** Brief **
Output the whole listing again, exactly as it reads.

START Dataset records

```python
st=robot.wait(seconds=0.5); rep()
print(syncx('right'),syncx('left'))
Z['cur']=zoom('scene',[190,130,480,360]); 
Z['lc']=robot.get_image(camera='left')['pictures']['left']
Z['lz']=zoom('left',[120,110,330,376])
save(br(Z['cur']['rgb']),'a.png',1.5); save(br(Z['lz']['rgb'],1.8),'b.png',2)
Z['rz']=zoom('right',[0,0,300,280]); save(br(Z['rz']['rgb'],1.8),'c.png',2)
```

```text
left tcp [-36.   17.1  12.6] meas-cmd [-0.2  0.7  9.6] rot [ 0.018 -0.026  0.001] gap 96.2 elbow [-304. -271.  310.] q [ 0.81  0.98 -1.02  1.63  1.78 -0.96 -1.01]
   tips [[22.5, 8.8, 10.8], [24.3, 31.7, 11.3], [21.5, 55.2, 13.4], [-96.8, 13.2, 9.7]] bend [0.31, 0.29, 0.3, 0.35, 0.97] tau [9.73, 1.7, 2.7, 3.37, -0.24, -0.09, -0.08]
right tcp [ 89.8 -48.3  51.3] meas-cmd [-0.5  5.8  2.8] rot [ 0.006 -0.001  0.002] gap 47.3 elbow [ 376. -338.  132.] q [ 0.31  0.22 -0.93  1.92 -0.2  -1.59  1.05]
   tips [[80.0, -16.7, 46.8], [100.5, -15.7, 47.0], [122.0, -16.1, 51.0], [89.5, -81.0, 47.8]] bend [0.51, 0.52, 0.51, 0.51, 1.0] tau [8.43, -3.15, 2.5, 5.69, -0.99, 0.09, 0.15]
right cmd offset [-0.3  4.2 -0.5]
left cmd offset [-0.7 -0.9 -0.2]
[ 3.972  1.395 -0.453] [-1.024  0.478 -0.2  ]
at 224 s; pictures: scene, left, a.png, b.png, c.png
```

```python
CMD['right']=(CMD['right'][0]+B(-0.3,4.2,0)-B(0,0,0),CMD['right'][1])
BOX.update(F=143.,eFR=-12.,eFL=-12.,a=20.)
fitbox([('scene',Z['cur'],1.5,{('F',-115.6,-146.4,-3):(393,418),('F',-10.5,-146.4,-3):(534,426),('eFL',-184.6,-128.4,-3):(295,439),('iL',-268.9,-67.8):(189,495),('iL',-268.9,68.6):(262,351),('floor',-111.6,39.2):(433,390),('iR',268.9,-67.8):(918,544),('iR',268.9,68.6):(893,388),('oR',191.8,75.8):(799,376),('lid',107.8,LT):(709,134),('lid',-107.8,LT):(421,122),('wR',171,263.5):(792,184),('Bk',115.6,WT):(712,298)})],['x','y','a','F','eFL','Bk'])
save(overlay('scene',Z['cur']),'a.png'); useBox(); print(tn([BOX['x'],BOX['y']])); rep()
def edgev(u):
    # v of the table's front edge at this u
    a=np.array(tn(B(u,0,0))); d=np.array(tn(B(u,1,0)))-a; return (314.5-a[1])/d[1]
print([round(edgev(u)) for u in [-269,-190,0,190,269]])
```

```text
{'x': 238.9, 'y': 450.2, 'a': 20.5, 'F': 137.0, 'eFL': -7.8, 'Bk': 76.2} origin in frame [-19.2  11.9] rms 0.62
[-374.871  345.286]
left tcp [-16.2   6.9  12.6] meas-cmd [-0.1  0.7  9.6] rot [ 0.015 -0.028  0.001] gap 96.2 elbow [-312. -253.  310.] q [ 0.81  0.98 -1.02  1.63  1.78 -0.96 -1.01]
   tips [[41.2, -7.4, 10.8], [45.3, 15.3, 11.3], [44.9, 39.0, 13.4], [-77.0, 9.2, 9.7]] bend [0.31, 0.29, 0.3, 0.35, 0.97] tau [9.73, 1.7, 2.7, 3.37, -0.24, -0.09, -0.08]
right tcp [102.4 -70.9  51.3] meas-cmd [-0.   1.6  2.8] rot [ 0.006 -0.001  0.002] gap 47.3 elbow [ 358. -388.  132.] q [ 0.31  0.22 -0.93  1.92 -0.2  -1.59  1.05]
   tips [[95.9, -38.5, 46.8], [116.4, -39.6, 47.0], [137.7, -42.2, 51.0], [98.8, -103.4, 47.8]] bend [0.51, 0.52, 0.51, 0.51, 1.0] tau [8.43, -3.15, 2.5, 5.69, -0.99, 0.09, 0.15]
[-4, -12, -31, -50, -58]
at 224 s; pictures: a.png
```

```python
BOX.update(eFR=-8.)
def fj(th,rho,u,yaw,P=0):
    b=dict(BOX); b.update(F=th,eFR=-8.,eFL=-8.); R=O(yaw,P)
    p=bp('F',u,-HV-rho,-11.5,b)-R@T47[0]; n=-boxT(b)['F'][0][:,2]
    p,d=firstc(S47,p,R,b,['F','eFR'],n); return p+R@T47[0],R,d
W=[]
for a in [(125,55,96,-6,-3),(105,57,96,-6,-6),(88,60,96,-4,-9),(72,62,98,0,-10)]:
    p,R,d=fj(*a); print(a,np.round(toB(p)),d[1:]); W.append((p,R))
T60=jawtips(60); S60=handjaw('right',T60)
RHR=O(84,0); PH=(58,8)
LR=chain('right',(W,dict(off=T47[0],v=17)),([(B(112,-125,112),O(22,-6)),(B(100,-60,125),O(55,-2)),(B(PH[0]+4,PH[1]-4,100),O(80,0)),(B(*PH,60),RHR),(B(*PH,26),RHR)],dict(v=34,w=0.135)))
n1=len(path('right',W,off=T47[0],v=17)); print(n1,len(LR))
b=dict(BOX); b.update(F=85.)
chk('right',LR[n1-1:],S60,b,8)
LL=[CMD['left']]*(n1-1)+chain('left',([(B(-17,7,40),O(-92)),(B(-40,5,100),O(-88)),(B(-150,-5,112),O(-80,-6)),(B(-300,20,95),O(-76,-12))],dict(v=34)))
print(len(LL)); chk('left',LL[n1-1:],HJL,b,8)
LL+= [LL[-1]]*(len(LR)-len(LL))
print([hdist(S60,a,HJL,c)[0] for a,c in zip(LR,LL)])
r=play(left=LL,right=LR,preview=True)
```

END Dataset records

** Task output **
```python
st=robot.wait(seconds=0.5); rep()
print(syncx('right'),syncx('left'))
Z['cur']=zoom('scene',[190,130,480,360]); 
Z['lc']=robot.get_image(camera='left')['pictures']['left']
Z['lz']=zoom('left',[120,110,330,376])
save(br(Z['cur']['rgb']),'a.png',1.5); save(br(Z['lz']['rgb'],1.8),'b.png',2)
Z['rz']=zoom('right',[0,0,300,280]); save(br(Z['rz']['rgb'],1.8),'c.png',2)
```

```text
left tcp [-36.   17.1  12.6] meas-cmd [-0.2  0.7  9.6] rot [ 0.018 -0.026  0.001] gap 96.2 elbow [-304. -271.  310.] q [ 0.81  0.98 -1.02  1.63  1.78 -0.96 -1.01]
   tips [[22.5, 8.8, 10.8], [24.3, 31.7, 11.3], [21.5, 55.2, 13.4], [-96.8, 13.2, 9.7]] bend [0.31, 0.29, 0.3, 0.35, 0.97] tau [9.73, 1.7, 2.7, 3.37, -0.24, -0.09, -0.08]
right tcp [ 89.8 -48.3  51.3] meas-cmd [-0.5  5.8  2.8] rot [ 0.006 -0.001  0.002] gap 47.3 elbow [ 376. -338.  132.] q [ 0.31  0.22 -0.93  1.92 -0.2  -1.59  1.05]
   tips [[80.0, -16.7, 46.8], [100.5, -15.7, 47.0], [122.0, -16.1, 51.0], [89.5, -81.0, 47.8]] bend [0.51, 0.52, 0.51, 0.51, 1.0] tau [8.43, -3.15, 2.5, 5.69, -0.99, 0.09, 0.15]
right cmd offset [-0.3  4.2 -0.5]
left cmd offset [-0.7 -0.9 -0.2]
[ 3.972  1.395 -0.453] [-1.024  0.478 -0.2  ]
at 224 s; pictures: scene, left, a.png, b.png, c.png
```

```python
CMD['right']=(CMD['right'][0]+B(-0.3,4.2,0)-B(0,0,0),CMD['right'][1])
BOX.update(F=143.,eFR=-12.,eFL=-12.,a=20.)
fitbox([('scene',Z['cur'],1.5,{('F',-115.6,-146.4,-3):(393,418),('F',-10.5,-146.4,-3):(534,426),('eFL',-184.6,-128.4,-3):(295,439),('iL',-268.9,-67.8):(189,495),('iL',-268.9,68.6):(262,351),('floor',-111.6,39.2):(433,390),('iR',268.9,-67.8):(918,544),('iR',268.9,68.6):(893,388),('oR',191.8,75.8):(799,376),('lid',107.8,LT):(709,134),('lid',-107.8,LT):(421,122),('wR',171,263.5):(792,184),('Bk',115.6,WT):(712,298)})],['x','y','a','F','eFL','Bk'])
save(overlay('scene',Z['cur']),'a.png'); useBox(); print(tn([BOX['x'],BOX['y']])); rep()
def edgev(u):
    # v of the table's front edge at this u
    a=np.array(tn(B(u,0,0))); d=np.array(tn(B(u,1,0)))-a; return (314.5-a[1])/d[1]
print([round(edgev(u)) for u in [-269,-190,0,190,269]])
```

```text
{'x': 238.9, 'y': 450.2, 'a': 20.5, 'F': 137.0, 'eFL': -7.8, 'Bk': 76.2} origin in frame [-19.2  11.9] rms 0.62
[-374.871  345.286]
left tcp [-16.2   6.9  12.6] meas-cmd [-0.1  0.7  9.6] rot [ 0.015 -0.028  0.001] gap 96.2 elbow [-312. -253.  310.] q [ 0.81  0.98 -1.02  1.63  1.78 -0.96 -1.01]
   tips [[41.2, -7.4, 10.8], [45.3, 15.3, 11.3], [44.9, 39.0, 13.4], [-77.0, 9.2, 9.7]] bend [0.31, 0.29, 0.3, 0.35, 0.97] tau [9.73, 1.7, 2.7, 3.37, -0.24, -0.09, -0.08]
right tcp [102.4 -70.9  51.3] meas-cmd [-0.   1.6  2.8] rot [ 0.006 -0.001  0.002] gap 47.3 elbow [ 358. -388.  132.] q [ 0.31  0.22 -0.93  1.92 -0.2  -1.59  1.05]
   tips [[95.9, -38.5, 46.8], [116.4, -39.6, 47.0], [137.7, -42.2, 51.0], [98.8, -103.4, 47.8]] bend [0.51, 0.52, 0.51, 0.51, 1.0] tau [8.43, -3.15, 2.5, 5.69, -0.99, 0.09, 0.15]
[-4, -12, -31, -50, -58]
at 224 s; pictures: a.png
```

```python
BOX.update(eFR=-8.)
def fj(th,rho,u,yaw,P=0):
    b=dict(BOX); b.update(F=th,eFR=-8.,eFL=-8.); R=O(yaw,P)
    p=bp('F',u,-HV-rho,-11.5,b)-R@T47[0]; n=-boxT(b)['F'][0][:,2]
    p,d=firstc(S47,p,R,b,['F','eFR'],n); return p+R@T47[0],R,d
W=[]
for a in [(125,55,96,-6,-3),(105,57,96,-6,-6),(88,60,96,-4,-9),(72,62,98,0,-10)]:
    p,R,d=fj(*a); print(a,np.round(toB(p)),d[1:]); W.append((p,R))
T60=jawtips(60); S60=handjaw('right',T60)
RHR=O(84,0); PH=(58,8)
LR=chain('right',(W,dict(off=T47[0],v=17)),([(B(112,-125,112),O(22,-6)),(B(100,-60,125),O(55,-2)),(B(PH[0]+4,PH[1]-4,100),O(80,0)),(B(*PH,60),RHR),(B(*PH,26),RHR)],dict(v=34,w=0.135)))
n1=len(path('right',W,off=T47[0],v=17)); print(n1,len(LR))
b=dict(BOX); b.update(F=85.)
chk('right',LR[n1-1:],S60,b,8)
LL=[CMD['left']]*(n1-1)+chain('left',([(B(-17,7,40),O(-92)),(B(-40,5,100),O(-88)),(B(-150,-5,112),O(-80,-6)),(B(-300,20,95),O(-76,-12))],dict(v=34)))
print(len(LL)); chk('left',LL[n1-1:],HJL,b,8)
LL+= [LL[-1]]*(len(LR)-len(LL))
print([hdist(S60,a,HJL,c)[0] for a,c in zip(LR,LL)])
r=play(left=LL,right=LR,preview=True)
```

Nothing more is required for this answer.